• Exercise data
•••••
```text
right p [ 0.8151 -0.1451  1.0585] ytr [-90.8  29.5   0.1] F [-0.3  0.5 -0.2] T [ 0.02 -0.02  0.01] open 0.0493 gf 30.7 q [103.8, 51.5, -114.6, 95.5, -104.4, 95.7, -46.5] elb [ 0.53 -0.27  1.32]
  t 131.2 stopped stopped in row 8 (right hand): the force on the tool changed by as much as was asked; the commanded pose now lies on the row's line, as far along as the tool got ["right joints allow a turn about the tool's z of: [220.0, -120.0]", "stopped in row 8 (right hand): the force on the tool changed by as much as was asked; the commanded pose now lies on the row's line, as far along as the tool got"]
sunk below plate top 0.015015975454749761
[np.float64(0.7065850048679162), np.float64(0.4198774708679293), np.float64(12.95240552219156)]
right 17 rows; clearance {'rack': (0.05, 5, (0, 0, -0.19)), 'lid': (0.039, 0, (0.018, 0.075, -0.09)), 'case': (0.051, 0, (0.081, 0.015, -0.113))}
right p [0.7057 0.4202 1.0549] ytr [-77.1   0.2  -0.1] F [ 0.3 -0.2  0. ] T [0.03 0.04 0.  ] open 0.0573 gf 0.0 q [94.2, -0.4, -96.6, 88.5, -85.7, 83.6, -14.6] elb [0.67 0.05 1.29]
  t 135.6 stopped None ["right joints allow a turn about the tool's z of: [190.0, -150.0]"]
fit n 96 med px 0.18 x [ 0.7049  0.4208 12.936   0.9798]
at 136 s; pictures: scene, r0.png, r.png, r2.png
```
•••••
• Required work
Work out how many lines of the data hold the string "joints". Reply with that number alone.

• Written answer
2